I am no poet. My stubbornly erratic and controlling nature prefers prose as it allows more freedom to explain oneself without limitations. I wrote this for an assignment as an experiment in blank verse and dug it up to find, surprisingly, that I quite liked it.
I have been told before that I am too literary and need to focus more on plot (hence the horror anthology) but reading this made me recall the rewards of spending days poring over a single line or phrase in order to convey a particular sense or feeling. This is an exercise I am keen to take up again as it can only produce better writing.
The inspiration for this poem was all those early morning assemblies where we listened to folk music on the way in before being fed bible stories alongside fairy tales. It struck me recently that I could never tell the difference. In that hall, biblical tyrants, John Denver and the three billy-goats Gruff were all of the same world; a world which my mum happened to have a painting of in our living room. The feeling I got from this painting was utter emptiness and abandonment, terrifying but thrilling to my memory. In reality it was probably just ‘a little bit Abigail’s Party’.
According To Eve
In the beginning all the world was sepia;
I know because my mother kept a picture-
an ochre bridge that spoke of long ago,
a plate of burnished bronze pooled dead below,
when Frith flared crimson, stewed blood orange skies
that warmed the animals who rustled by
the woods where merry men danced to the lyre
and witches sang Cat Stevens round a fire.

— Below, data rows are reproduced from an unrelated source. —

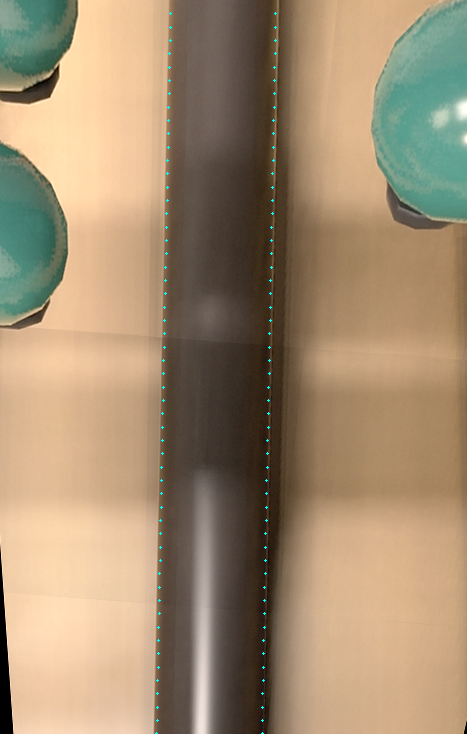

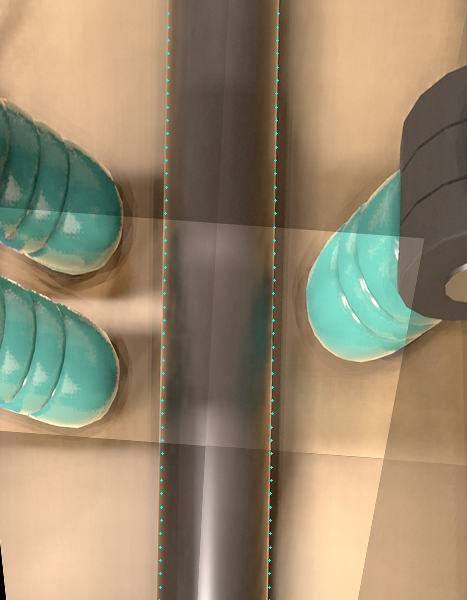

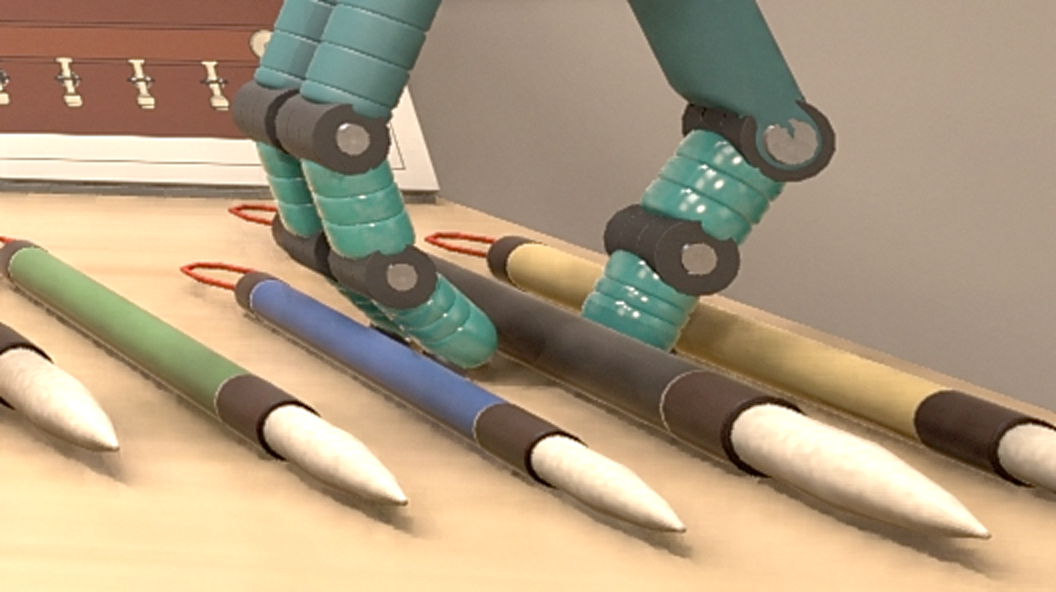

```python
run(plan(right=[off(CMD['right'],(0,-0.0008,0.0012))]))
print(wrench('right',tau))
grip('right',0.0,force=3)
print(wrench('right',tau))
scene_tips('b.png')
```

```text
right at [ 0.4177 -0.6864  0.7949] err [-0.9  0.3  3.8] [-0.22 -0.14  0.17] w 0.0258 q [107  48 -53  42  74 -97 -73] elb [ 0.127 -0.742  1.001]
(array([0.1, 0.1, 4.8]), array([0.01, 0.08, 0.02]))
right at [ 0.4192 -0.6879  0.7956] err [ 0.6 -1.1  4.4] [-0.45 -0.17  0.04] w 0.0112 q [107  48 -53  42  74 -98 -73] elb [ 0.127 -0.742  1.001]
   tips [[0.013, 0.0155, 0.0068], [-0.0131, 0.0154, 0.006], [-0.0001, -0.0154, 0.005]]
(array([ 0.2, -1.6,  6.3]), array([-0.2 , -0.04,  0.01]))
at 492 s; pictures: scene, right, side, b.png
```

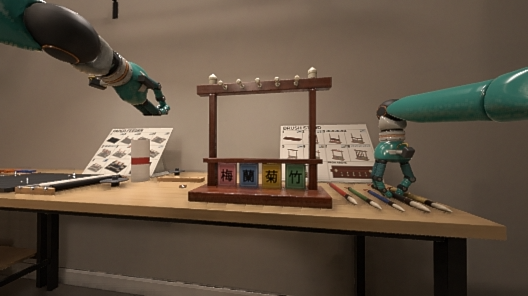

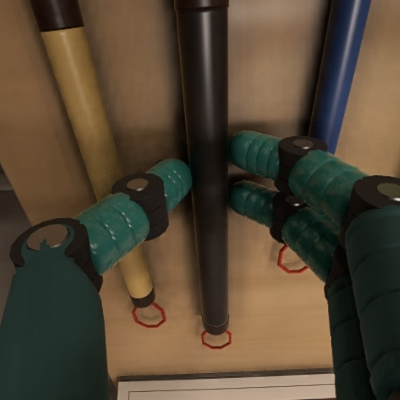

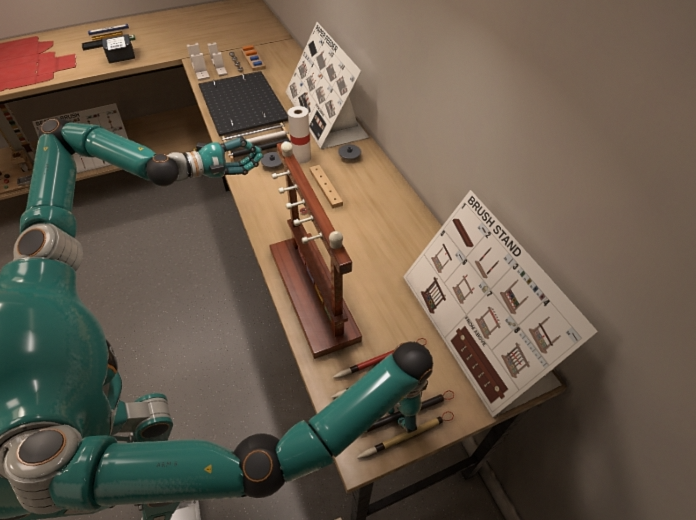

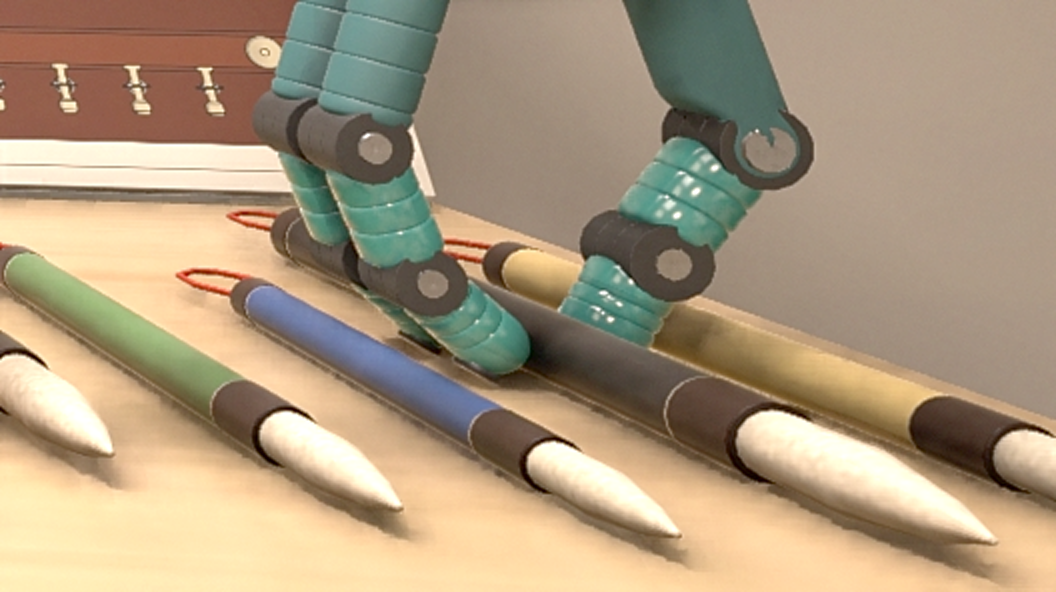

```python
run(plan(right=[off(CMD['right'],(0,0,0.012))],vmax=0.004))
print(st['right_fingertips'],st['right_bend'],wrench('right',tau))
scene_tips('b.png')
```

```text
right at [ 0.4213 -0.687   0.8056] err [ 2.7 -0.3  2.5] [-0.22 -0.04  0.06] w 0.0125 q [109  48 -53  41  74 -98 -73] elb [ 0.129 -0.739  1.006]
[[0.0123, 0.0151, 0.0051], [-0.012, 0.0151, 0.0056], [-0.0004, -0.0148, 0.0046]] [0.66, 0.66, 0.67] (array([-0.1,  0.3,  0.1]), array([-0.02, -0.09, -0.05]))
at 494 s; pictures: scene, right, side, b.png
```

A constant copper dawn where none knew night.
Shadows of bones and crows, Shepherd’s Delight.
When I was small and mostly all was bright,
the grass was green like Wednesdays and the night
and day agreed to share the Godless land
and so those bygone times were at an end,
had given way to clocks and parking meters,
corrugated iron, gum, Blue Peter;
unless you were a pupil at our school
who every morning marched into the hall,
a dusky cave where dirty curtains closed
the tired, streaming children in with those
whose tales took place before we were yet born,
who tried and died and learned and prayed and warned;
a lesson in the glorious rewards
that come to you if you submit to God.
Daniel, patched from cut-out, faded paper,
neckless, earless, wearing lace-up trainers,
stroked the manes of peachy-headed lions
and the hero David slayed a cardboard giant.
With aching knees and freezing thighs I sat.
Through gritty deserts formed between the cracks
of dull brown tiles that smelled of old soup skin,
my finger traced the path of the three kings.
A Garden of Eden, built from fuzzy felt,
seduced the innocent ones as they knelt,
enthralled by Jesus’ sacrifice and pain;
the threat of hell was never far away.
Inspired by these arty, crafty men
I went into the world as it was then;
with young teeth bared, devoured forbidden fruit,
and with elation, saw that it was good.